Nach dem Motto: Sing mir „No Woman No Cry“ vor und ich sage dir, wer du bist?
Øye: Nicht ganz. Eher: Sing mir einen Song von Bob Marley vor und ich sage dir, wer du bist.

Beim Techno oder Marsch wird innerhalb eines 4/4-Taktes immer die erste Einheit betont. Liegt die Popularität von Reggae auch daran, dass er diese Betonung verschiebt. Er signalisiert sozusagen: Es kommt nicht darauf an, der erste zu sein?
Øye: Ja, auf jeden Fall. Der Akzent beim Reggae liegt auf dem zweiten Schlag. Das ist das schöne an dieser Musik. Sie ist sehr entspannt, geradezu bequem. Ich habe ja auch selbst andere Musik gemacht, mit meiner Band The Whitest Boy Alive. Das war ein ganz anderes Genre. Meine neue Platte ist dagegen nun viel entspannter.

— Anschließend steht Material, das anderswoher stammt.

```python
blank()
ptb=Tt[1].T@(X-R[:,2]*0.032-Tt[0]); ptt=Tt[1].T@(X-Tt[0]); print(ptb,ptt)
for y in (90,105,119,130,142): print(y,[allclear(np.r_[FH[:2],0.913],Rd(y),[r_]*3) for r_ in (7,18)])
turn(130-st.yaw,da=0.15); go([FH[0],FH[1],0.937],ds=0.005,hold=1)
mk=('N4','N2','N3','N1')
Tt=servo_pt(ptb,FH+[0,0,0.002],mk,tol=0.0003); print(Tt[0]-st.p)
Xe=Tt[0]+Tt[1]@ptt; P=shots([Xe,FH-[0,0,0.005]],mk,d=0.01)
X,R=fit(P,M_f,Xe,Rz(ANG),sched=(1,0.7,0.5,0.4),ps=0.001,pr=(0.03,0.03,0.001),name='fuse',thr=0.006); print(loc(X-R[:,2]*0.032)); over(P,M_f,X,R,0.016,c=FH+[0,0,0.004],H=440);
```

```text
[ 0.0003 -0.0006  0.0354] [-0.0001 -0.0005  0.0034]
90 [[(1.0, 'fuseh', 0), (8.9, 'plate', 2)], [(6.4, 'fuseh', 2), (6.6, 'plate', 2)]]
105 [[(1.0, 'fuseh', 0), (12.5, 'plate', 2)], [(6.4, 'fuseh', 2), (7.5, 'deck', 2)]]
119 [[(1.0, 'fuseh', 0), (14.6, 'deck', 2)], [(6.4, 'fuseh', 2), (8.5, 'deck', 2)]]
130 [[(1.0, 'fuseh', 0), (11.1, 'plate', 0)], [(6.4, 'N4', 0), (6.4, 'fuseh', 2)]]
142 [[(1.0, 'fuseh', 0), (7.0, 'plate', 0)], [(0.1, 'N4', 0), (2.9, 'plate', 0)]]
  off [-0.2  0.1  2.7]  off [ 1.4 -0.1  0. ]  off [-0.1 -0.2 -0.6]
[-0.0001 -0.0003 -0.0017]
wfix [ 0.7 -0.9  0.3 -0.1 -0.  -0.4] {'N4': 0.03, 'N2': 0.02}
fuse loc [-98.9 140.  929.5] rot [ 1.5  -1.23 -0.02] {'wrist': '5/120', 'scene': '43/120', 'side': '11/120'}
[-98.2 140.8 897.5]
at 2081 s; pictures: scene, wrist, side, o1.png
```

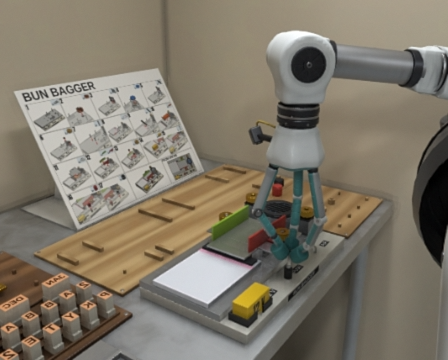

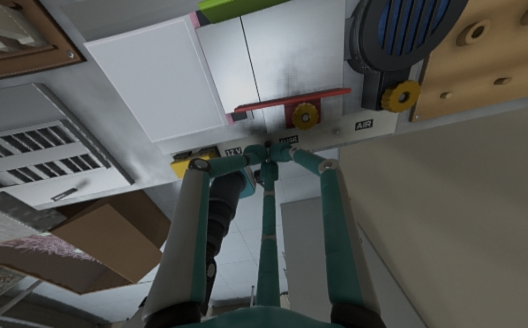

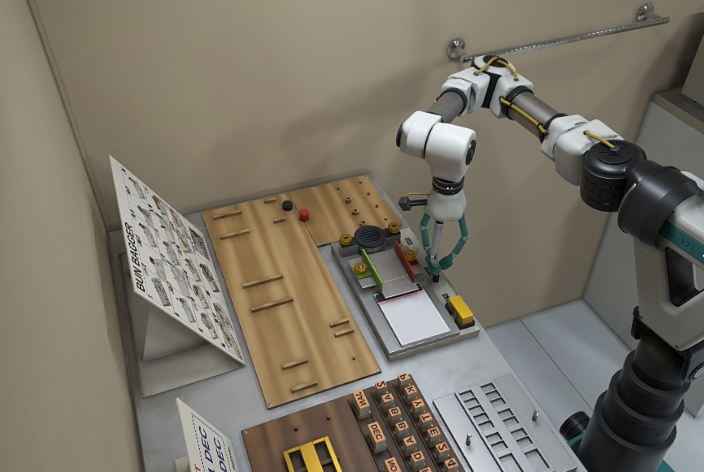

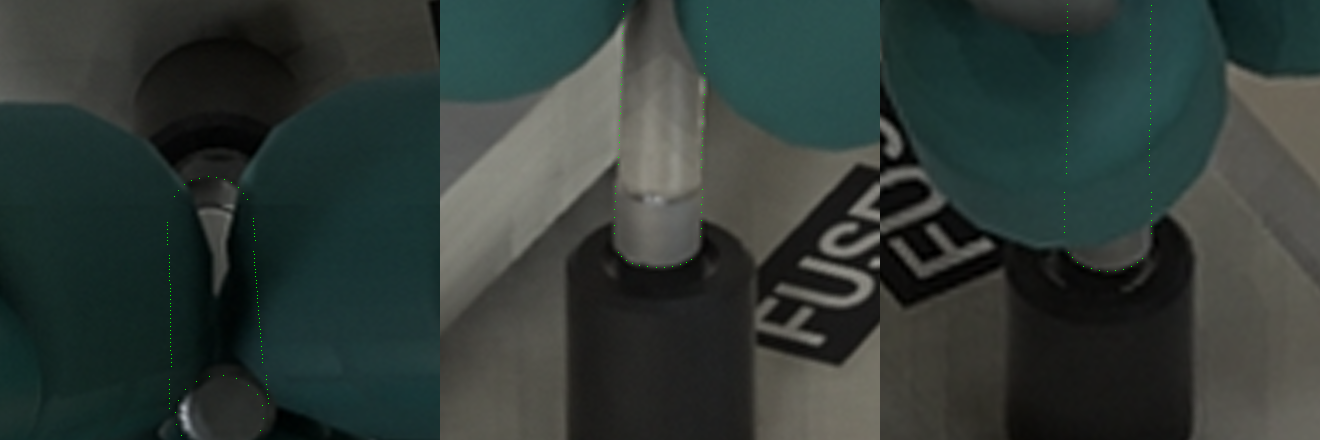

The Whitest Boy Alive haben sich vor einigen Monaten aufgelöst. Wo lassen Sie nun Ihre Aggressionen, die Sie mit dieser Band bisweilen rauslassen konnten?
Øye: Hin und wieder werde ich in der Tat wütend. Es ist dann nicht sehr lustig, in meiner Nähe zu sein.

Das klingt fast bedrohlich. Haben sie Angst vor sich selbst in solchen Momenten?
Øye: Nein. Wenn ich wütend bin, dann hat es die Person, auf die ich wütend bin auch wirklich verdient. Aber Menschen machen mich selten wütend. Normalerweise bin ich nur wütend auf Situationen, wenn zu viel Pech zusammenkommt. Das macht mich fertig.

Ein Kommentar zu “Ein gutes Konzert hängt nur zur Hälfte von der Band ab.”

  1. Barbara Helène |

    Aber es ist doch so. Liebe und Einzäunen, wie soll das zusammen funktionieren. Was soll daran ein philosophisches Statement sein.
    Und: Man kann ja wirklich nicht immer entspannt sein. Aber immerhin, ‚Legao‘, rauf und runter gehört, hilft, wenn man es versucht.